Science Frictions
La guerre entre les économistes français a été relancée par le pamphlet de Pierre Cahuc et
André Zylberberg, " Le Négationnisme économique ". Au-delà des querelles de chapelle, ce
brûlot pose la question de la place de la discipline dans le champ de la connaissance
Cette fois, c'est la guerre. Le Négationnisme économique (Flammarion, 240 p., 18 euro), le
brûlot qu'ont publié les économistes Pierre Cahuc et André Zylberberg, universitaires
reconnus, pour dénoncer le " charlatanisme ", l'" obscurantisme ", la " démagogie " et les "
impostures " de certains de leurs collègues nommément désignés, a suscité - comme il se
devait - un intense et violent débat entre économistes.

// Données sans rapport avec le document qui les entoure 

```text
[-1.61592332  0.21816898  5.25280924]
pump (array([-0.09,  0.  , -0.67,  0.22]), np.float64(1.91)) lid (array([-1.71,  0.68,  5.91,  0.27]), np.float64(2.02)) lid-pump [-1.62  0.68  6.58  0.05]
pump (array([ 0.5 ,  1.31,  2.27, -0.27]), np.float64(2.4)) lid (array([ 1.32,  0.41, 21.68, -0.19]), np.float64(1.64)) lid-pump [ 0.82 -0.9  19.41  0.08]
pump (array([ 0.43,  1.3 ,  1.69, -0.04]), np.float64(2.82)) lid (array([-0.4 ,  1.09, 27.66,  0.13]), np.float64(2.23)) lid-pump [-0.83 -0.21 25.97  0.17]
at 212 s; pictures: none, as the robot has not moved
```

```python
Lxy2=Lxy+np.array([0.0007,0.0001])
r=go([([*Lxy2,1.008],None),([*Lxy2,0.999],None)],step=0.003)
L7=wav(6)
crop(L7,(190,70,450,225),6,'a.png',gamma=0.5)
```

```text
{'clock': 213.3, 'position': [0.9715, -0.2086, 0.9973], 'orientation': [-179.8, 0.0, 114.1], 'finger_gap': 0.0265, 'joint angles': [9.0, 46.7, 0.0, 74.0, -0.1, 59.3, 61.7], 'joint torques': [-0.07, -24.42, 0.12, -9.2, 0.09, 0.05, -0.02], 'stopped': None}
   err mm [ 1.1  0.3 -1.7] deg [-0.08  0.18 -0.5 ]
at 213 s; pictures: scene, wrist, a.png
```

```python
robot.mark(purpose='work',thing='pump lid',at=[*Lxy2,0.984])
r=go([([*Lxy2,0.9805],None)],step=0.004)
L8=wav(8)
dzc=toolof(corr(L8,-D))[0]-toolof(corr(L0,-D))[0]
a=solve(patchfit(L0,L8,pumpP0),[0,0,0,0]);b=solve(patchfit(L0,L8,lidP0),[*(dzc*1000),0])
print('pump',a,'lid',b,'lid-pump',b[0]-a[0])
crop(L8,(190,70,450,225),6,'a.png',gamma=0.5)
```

Le raisonnement de ces deux auteurs, respectivement professeurs à Polytechnique et à
l'Ecole d'économie de Paris, est simple : grâce à " l'accès à d'immenses bases de données
" et à " la démultiplication des capacités de traitement de l'information ", l'économie est
devenue une " science expérimentale " comme une autre. A l'instar de la physique ou de la
biologie, l'économie peut, selon eux, à partir de l'observation des faits réels ou d'expériences
qui les reconstituent, déterminer les lois qui guident le comportement des acteurs
économiques - et donc permettre aux décideurs politiques de prendre les mesures les plus
efficaces pour modifier ces comportements. Contester les résultats de cette " science
expérimentale ", poursuivent-ils, c'est se comporter tels les climatosceptiques, qui nient les
preuves du réchauffement. Que ce soit pour des raisons idéologiques - par haine du
capitalisme - ou par intérêt - pour défendre tel ou tel lobby -, ces contestataires sont des "
négationnistes ", comme les historiens qui nient la réalité des chambres à gaz.
La charge est forte, et sa cible clairement définie. Elle vise en premier lieu les Economistes
atterrés et l'Association française d'économie politique (AFEP), deux cercles d'économistes
de gauche qui se sont régulièrement prononcés contre les thèses défendues par Cahuc et
Zylberberg (opposition aux 35 heures, soutien à la loi El Khomri). Elle vise encore la
défense, par certains politiques, comme Arnaud Montebourg, d'une relance budgétaire
keynésienne de l'économie protégée par une dose de protectionnisme. Les économistes
favorables à la fin de l'austérité et au progrès social sont donc les premiers mis en cause, et
la querelle a rapidement tourné à une classique empoignade droite-gauche.
" Rapport au réel "
Elle mérite pourtant mieux que ça. Le Négationnisme économique se veut une réflexion sur
le statut de l'économie dans le champ de la connaissance, et c'est bien la question
épistémologique qui vaut d'être posée. Cette discipline est-elle une science ? Est-elle
capable de prévoir le futur de notre monde complexe ? Comme le montre Annie Cot,
professeure à l'université Panthéon-Sorbonne (Paris-I), le débat a eu lieu à plusieurs
reprises dans l'histoire ancienne de la discipline. Mais les économistes, " à la fin du XIXe
siècle, ont délibérément éludé la question du rapport au réel et au terrain ", observe Armand
Hatchuel, professeur de gestion à l'Ecole des mines. Selon lui, les questions relatives à
l'observation empirique, aux présupposés du chercheur, au statut de la théorie, hier portées
par les sociologues, le sont aujourd'hui par les anthropologues, les historiens, les chercheurs
en gestion. " Mais pas par les économistes ", qui préfèrent s'accuser mutuellement de " ne
pas faire de la science ".
Ce dédain pour la confrontation des méthodes et des concepts serait-il lié " au poids des
hypothèses morales ou politiques dans les théories économiques, à la participation de
l'économiste lui-même au monde qu'il étudie ", comme le suggère Pierre-Cyrille Hautcoeur,
président de l'Ecole des hautes études en sciences sociales (EHESS) ? En tout état de
cause, il faut s'en alarmer. Car, comme le rappelle le président de l'AFEP, André Orléan, le
pluralisme en économie est aujourd'hui une donnée primordiale de notre vie démocratique.